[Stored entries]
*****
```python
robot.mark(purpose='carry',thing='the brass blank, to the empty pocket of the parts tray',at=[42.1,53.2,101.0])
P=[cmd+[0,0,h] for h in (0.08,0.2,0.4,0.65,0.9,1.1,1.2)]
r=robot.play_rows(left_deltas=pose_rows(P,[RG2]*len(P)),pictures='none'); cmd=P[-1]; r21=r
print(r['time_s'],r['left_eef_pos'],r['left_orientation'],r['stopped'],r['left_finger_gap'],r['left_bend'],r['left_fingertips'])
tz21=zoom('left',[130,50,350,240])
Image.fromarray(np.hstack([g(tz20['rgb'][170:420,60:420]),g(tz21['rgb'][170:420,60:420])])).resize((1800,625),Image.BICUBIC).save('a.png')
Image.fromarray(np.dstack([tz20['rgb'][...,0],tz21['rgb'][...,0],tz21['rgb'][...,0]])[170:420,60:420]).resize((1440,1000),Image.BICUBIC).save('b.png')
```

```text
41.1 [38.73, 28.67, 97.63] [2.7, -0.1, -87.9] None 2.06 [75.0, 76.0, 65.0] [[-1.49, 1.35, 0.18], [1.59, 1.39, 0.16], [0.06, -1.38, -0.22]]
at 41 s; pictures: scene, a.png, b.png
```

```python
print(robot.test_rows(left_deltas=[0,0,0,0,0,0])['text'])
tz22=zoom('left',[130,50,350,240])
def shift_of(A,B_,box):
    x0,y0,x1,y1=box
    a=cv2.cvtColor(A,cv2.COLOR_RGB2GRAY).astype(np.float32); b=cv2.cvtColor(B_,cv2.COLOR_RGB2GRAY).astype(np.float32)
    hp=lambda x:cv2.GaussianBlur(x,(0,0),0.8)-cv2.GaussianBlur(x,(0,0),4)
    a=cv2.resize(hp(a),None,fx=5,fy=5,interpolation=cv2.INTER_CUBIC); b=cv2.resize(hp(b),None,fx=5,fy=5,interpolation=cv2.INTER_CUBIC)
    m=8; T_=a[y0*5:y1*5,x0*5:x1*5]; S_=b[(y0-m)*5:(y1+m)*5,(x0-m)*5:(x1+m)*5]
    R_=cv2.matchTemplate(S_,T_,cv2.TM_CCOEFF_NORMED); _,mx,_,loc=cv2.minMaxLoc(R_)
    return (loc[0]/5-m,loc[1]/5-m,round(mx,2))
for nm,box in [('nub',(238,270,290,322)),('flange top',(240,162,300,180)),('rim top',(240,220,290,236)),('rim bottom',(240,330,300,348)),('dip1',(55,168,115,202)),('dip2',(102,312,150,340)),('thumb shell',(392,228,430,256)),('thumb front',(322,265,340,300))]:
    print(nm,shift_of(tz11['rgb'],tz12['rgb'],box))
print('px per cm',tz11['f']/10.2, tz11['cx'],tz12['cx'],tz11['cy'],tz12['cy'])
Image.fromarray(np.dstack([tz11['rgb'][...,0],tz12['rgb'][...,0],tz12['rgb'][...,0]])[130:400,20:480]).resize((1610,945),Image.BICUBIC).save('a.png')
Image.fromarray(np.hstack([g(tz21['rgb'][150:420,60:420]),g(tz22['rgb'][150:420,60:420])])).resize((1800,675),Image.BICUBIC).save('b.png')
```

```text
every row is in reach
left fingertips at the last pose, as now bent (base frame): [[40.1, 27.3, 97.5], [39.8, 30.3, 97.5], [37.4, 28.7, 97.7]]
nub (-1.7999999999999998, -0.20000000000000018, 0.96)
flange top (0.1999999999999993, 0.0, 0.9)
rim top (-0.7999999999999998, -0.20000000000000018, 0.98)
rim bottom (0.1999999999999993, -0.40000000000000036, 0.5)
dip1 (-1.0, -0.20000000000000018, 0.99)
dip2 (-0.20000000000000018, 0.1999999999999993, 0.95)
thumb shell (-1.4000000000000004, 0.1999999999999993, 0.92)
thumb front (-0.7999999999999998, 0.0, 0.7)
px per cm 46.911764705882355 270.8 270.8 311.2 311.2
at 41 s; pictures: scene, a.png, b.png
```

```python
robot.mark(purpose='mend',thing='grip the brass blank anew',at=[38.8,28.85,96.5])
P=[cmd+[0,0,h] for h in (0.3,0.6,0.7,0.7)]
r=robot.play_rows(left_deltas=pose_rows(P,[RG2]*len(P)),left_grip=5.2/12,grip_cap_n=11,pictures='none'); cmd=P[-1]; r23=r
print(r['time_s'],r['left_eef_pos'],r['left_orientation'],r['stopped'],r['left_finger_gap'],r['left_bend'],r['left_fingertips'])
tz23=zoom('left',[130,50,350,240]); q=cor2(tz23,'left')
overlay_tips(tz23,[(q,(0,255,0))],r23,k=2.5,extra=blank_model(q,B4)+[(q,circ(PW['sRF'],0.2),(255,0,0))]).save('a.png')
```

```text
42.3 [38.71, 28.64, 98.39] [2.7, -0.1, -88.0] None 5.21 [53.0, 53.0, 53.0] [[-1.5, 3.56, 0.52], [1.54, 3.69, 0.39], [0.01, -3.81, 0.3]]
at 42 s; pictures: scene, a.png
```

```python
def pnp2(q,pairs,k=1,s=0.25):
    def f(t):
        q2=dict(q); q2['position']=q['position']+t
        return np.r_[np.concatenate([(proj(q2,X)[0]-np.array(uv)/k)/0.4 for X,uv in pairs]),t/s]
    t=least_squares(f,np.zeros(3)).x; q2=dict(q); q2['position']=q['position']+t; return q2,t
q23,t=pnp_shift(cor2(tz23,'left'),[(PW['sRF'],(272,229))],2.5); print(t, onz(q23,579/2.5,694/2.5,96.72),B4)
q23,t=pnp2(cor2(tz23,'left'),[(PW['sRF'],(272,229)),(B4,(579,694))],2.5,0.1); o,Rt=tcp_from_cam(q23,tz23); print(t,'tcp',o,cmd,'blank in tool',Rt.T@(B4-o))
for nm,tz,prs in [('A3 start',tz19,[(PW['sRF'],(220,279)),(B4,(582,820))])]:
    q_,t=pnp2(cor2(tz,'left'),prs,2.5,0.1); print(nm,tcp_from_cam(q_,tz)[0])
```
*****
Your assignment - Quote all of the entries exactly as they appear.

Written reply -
```python
robot.mark(purpose='carry',thing='the brass blank, to the empty pocket of the parts tray',at=[42.1,53.2,101.0])
P=[cmd+[0,0,h] for h in (0.08,0.2,0.4,0.65,0.9,1.1,1.2)]
r=robot.play_rows(left_deltas=pose_rows(P,[RG2]*len(P)),pictures='none'); cmd=P[-1]; r21=r
print(r['time_s'],r['left_eef_pos'],r['left_orientation'],r['stopped'],r['left_finger_gap'],r['left_bend'],r['left_fingertips'])
tz21=zoom('left',[130,50,350,240])
Image.fromarray(np.hstack([g(tz20['rgb'][170:420,60:420]),g(tz21['rgb'][170:420,60:420])])).resize((1800,625),Image.BICUBIC).save('a.png')
Image.fromarray(np.dstack([tz20['rgb'][...,0],tz21['rgb'][...,0],tz21['rgb'][...,0]])[170:420,60:420]).resize((1440,1000),Image.BICUBIC).save('b.png')
```

```text
41.1 [38.73, 28.67, 97.63] [2.7, -0.1, -87.9] None 2.06 [75.0, 76.0, 65.0] [[-1.49, 1.35, 0.18], [1.59, 1.39, 0.16], [0.06, -1.38, -0.22]]
at 41 s; pictures: scene, a.png, b.png
```

```python
print(robot.test_rows(left_deltas=[0,0,0,0,0,0])['text'])
tz22=zoom('left',[130,50,350,240])
def shift_of(A,B_,box):
    x0,y0,x1,y1=box
    a=cv2.cvtColor(A,cv2.COLOR_RGB2GRAY).astype(np.float32); b=cv2.cvtColor(B_,cv2.COLOR_RGB2GRAY).astype(np.float32)
    hp=lambda x:cv2.GaussianBlur(x,(0,0),0.8)-cv2.GaussianBlur(x,(0,0),4)
    a=cv2.resize(hp(a),None,fx=5,fy=5,interpolation=cv2.INTER_CUBIC); b=cv2.resize(hp(b),None,fx=5,fy=5,interpolation=cv2.INTER_CUBIC)
    m=8; T_=a[y0*5:y1*5,x0*5:x1*5]; S_=b[(y0-m)*5:(y1+m)*5,(x0-m)*5:(x1+m)*5]
    R_=cv2.matchTemplate(S_,T_,cv2.TM_CCOEFF_NORMED); _,mx,_,loc=cv2.minMaxLoc(R_)
    return (loc[0]/5-m,loc[1]/5-m,round(mx,2))
for nm,box in [('nub',(238,270,290,322)),('flange top',(240,162,300,180)),('rim top',(240,220,290,236)),('rim bottom',(240,330,300,348)),('dip1',(55,168,115,202)),('dip2',(102,312,150,340)),('thumb shell',(392,228,430,256)),('thumb front',(322,265,340,300))]:
    print(nm,shift_of(tz11['rgb'],tz12['rgb'],box))
print('px per cm',tz11['f']/10.2, tz11['cx'],tz12['cx'],tz11['cy'],tz12['cy'])
Image.fromarray(np.dstack([tz11['rgb'][...,0],tz12['rgb'][...,0],tz12['rgb'][...,0]])[130:400,20:480]).resize((1610,945),Image.BICUBIC).save('a.png')
Image.fromarray(np.hstack([g(tz21['rgb'][150:420,60:420]),g(tz22['rgb'][150:420,60:420])])).resize((1800,675),Image.BICUBIC).save('b.png')
```

```text
every row is in reach
left fingertips at the last pose, as now bent (base frame): [[40.1, 27.3, 97.5], [39.8, 30.3, 97.5], [37.4, 28.7, 97.7]]
nub (-1.7999999999999998, -0.20000000000000018, 0.96)
flange top (0.1999999999999993, 0.0, 0.9)
rim top (-0.7999999999999998, -0.20000000000000018, 0.98)
rim bottom (0.1999999999999993, -0.40000000000000036, 0.5)
dip1 (-1.0, -0.20000000000000018, 0.99)
dip2 (-0.20000000000000018, 0.1999999999999993, 0.95)
thumb shell (-1.4000000000000004, 0.1999999999999993, 0.92)
thumb front (-0.7999999999999998, 0.0, 0.7)
px per cm 46.911764705882355 270.8 270.8 311.2 311.2
at 41 s; pictures: scene, a.png, b.png
```

```python
robot.mark(purpose='mend',thing='grip the brass blank anew',at=[38.8,28.85,96.5])
P=[cmd+[0,0,h] for h in (0.3,0.6,0.7,0.7)]
r=robot.play_rows(left_deltas=pose_rows(P,[RG2]*len(P)),left_grip=5.2/12,grip_cap_n=11,pictures='none'); cmd=P[-1]; r23=r
print(r['time_s'],r['left_eef_pos'],r['left_orientation'],r['stopped'],r['left_finger_gap'],r['left_bend'],r['left_fingertips'])
tz23=zoom('left',[130,50,350,240]); q=cor2(tz23,'left')
overlay_tips(tz23,[(q,(0,255,0))],r23,k=2.5,extra=blank_model(q,B4)+[(q,circ(PW['sRF'],0.2),(255,0,0))]).save('a.png')
```

```text
42.3 [38.71, 28.64, 98.39] [2.7, -0.1, -88.0] None 5.21 [53.0, 53.0, 53.0] [[-1.5, 3.56, 0.52], [1.54, 3.69, 0.39], [0.01, -3.81, 0.3]]
at 42 s; pictures: scene, a.png
```

```python
def pnp2(q,pairs,k=1,s=0.25):
    def f(t):
        q2=dict(q); q2['position']=q['position']+t
        return np.r_[np.concatenate([(proj(q2,X)[0]-np.array(uv)/k)/0.4 for X,uv in pairs]),t/s]
    t=least_squares(f,np.zeros(3)).x; q2=dict(q); q2['position']=q['position']+t; return q2,t
q23,t=pnp_shift(cor2(tz23,'left'),[(PW['sRF'],(272,229))],2.5); print(t, onz(q23,579/2.5,694/2.5,96.72),B4)
q23,t=pnp2(cor2(tz23,'left'),[(PW['sRF'],(272,229)),(B4,(579,694))],2.5,0.1); o,Rt=tcp_from_cam(q23,tz23); print(t,'tcp',o,cmd,'blank in tool',Rt.T@(B4-o))
for nm,tz,prs in [('A3 start',tz19,[(PW['sRF'],(220,279)),(B4,(582,820))])]:
    q_,t=pnp2(cor2(tz,'left'),prs,2.5,0.1); print(nm,tcp_from_cam(q_,tz)[0])
```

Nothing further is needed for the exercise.